It's a common refrain in investment circles these days.
Carbon may be a dynamic new investment opportunity but the classic risk/reward dynamic still applies--even with game-changing, cap-and-trade legislation on the horizon.
“Capital in the U.S. is beginning to be mobilized into carbon funds, ready to be deployed once the President signs into law the requisite legislation,” wrote Environmental Finance editor Mark Nicholls, in his firm’s just-released 2009/2010 carbon fund survey.
The survey counts 89 carbon-related investment vehicles with assets under management of $16 billion. That's ten more funds and $3 billion more in capital than a year ago.
Though private equity and hedge funds have already begun placing their bets in the carbon space, its unclear at this point whether the old investment models are best suited to play a market that could hit $2 trillion in a few years times.

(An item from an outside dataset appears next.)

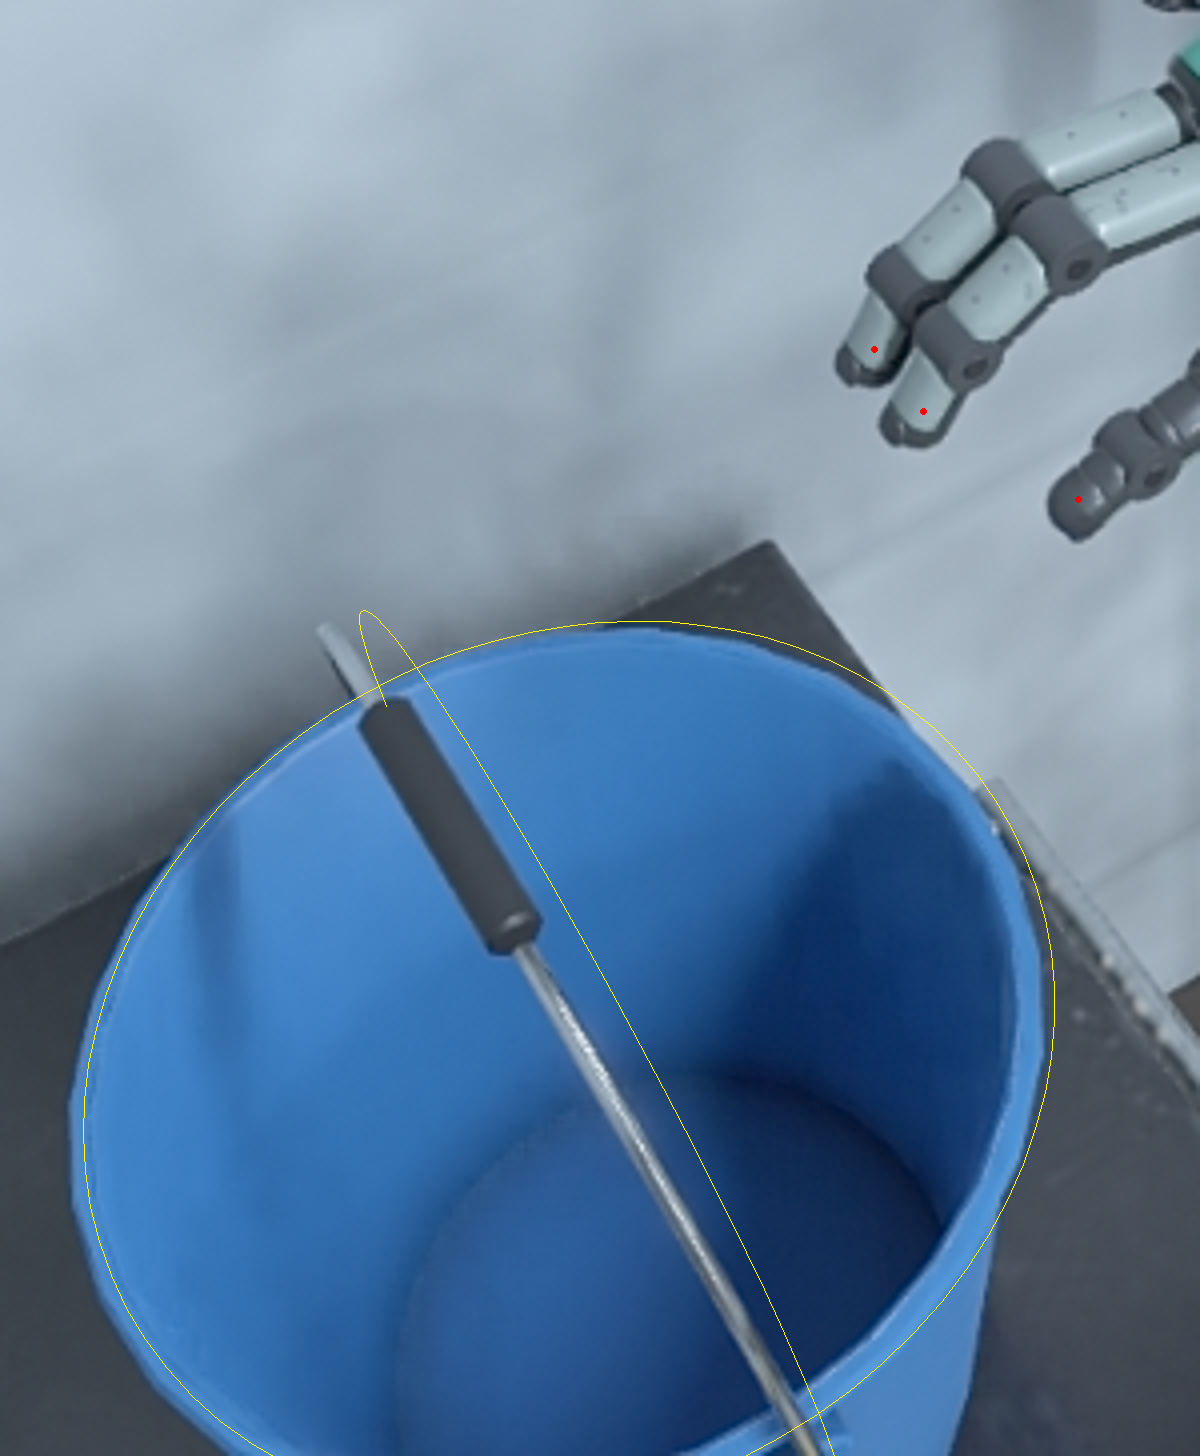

At this point. private funds are “emerging as the method of choice” for access, says Scott Furman, head of the environmental law group at the New York-based firm of Tannenbaum Helpern Syracuse and Hirschtritt, because it "enables the investor to share risk, diversify and rely on professional management,” he says.
The ideal carbon fund structure, however, may borrow some aspects from both private equity and hedge funds, creating a hybrid that could require some rethinking of asset allocation models that typically divide alternatives managers into private equity, real estate or hedge fund portfolios.
Because of the way carbon offsets projects are developed, most investors now approach carbon from a project finance perspective—often a private equity approach, with the closest model being a closed-end partnership to develop oil fields—versus creating a fund buying and trading the carbon commodity itself, a more typical hedge fund strategy.
For example, a project financing pool may approach a dairy farmer, help him build and manage an anaerobic digester to capture methane from his herd’s manure and turn that methane into green energy. The farmer sells the power to a utility for profit and generates carbon offsets as an additional revenue stream in the process.
Adding more farmers creates a portfolio of carbon offsets projects and the resulting carbon credits could then be traded.
Greg Arnold, managing partner at CE2 Capital Partners, says his firm now does both of these things, although not through one investment vehicle.
Founded in 2005, the firm’s first funds focused on environmental commodities, including European Union Emissions Trading Scheme carbon credits, renewable energy certificates produced by clean energy generation in many US states and carbon credits from a regional greenhouse gas organization, as well as nitrogen- and sulfur-oxide-related credits under the old acid rain mitigation cap-and-trade program.
“In these funds, we looked at everything that was investable,” he says.
But in their latest vehicle, CE2 Carbon Capital LLC, Arnold says they’re taking an asset management approach. “It’s a perpetual investment vehicle,” he says, adding that it’s not really a fund in the usual sense. “Think of it as an ‘extremely long-dated hedge fund."